Ya sin querer, se ha hecho costumbre en mí esperar las cuatro palabras: Buenos días, ¿todo bien?, y adivinar cómo estarán las cosas por ese corazoncito, a partir de los intervalos que van delineando la frase musical con que se arma su retrato en vivo, cada vez que las entona, mientras deja entrever –sin darse cuenta– los misterios de su alma.

Paso ahora a ser yo quien pesquisa, cuando pregunto por él a mi vecina Haydée y salen a formar curvas y a dar vueltas, y se empatan y se sueltan, las líneas de un verdadero retrato hablado: ¡Ése es el muchacho de la otra cuadra, que estudia Medicina: el hijo del albañil que pasa por aquí!.

No quiero pensar que se trata de alguno de los chiquitos que por temporadas se empeñaban en venir de otros puntos de la vecindad a patear sus pelotonas y convertir sus torpezas en topetazos contra mi maltrecha cerca. Nunca supe el nombre de alguno de aquellos pequeños perturbadores de la calma que necesito para armar mis escritos o cazar al vuelo las melodías de alguna canción. Me pregunto: ¿creció y creció, y es ahora su mirada a contraluz por encima de la misma cerca de alambrón la que me hace sentir que importo?

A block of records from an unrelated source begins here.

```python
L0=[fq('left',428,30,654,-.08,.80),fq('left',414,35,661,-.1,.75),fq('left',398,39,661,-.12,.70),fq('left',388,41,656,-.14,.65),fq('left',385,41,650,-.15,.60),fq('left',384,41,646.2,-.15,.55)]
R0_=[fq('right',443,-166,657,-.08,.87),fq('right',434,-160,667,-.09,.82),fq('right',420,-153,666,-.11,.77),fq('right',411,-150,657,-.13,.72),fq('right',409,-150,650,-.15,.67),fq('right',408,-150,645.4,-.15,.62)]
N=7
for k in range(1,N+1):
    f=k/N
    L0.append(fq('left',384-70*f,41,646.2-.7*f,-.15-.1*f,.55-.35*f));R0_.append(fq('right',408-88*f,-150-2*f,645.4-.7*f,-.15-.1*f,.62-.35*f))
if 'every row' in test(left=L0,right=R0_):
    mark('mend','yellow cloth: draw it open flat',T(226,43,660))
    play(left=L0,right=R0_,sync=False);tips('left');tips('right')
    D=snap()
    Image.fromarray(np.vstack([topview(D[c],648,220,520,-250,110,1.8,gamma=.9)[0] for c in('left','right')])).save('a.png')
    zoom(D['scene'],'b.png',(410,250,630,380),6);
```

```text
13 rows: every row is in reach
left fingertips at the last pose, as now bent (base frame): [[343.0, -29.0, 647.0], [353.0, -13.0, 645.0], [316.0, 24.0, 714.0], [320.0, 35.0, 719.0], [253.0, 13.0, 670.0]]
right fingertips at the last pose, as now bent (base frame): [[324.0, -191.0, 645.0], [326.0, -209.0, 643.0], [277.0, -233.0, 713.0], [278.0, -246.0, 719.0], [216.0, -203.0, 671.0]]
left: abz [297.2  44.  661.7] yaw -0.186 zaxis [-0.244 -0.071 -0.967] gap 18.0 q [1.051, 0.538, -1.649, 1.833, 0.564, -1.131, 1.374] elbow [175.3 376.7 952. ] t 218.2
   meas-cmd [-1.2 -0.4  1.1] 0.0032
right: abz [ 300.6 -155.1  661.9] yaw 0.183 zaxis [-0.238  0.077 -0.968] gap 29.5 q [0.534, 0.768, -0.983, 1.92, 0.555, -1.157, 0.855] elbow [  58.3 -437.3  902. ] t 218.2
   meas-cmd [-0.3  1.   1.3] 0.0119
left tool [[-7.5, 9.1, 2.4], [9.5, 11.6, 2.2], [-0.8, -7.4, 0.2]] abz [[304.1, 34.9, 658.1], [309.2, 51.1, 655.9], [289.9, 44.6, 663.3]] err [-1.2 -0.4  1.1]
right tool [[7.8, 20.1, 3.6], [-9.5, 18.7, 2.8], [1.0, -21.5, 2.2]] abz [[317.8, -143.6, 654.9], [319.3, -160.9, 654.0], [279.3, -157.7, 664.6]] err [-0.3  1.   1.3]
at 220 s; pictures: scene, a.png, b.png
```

Por las noches me paro en el portal y, mirando a través de la cerca hacia la callecita que conduce al consultorio, ensayo el mejor sonido que pueda con mis dos manos –las más envejecidas del barrio entero– para aplaudir pensando en él, deseándole un camino libre de obstáculos, agradeciéndole la transparencia y la creciente familiaridad con que me ha estado regalando cuatro palabras que todas las mañanas, hasta el fin de mis días, voy a extrañar o –más bien– a recordar con fe verdadera en lo que significa ser humano, en Cuba.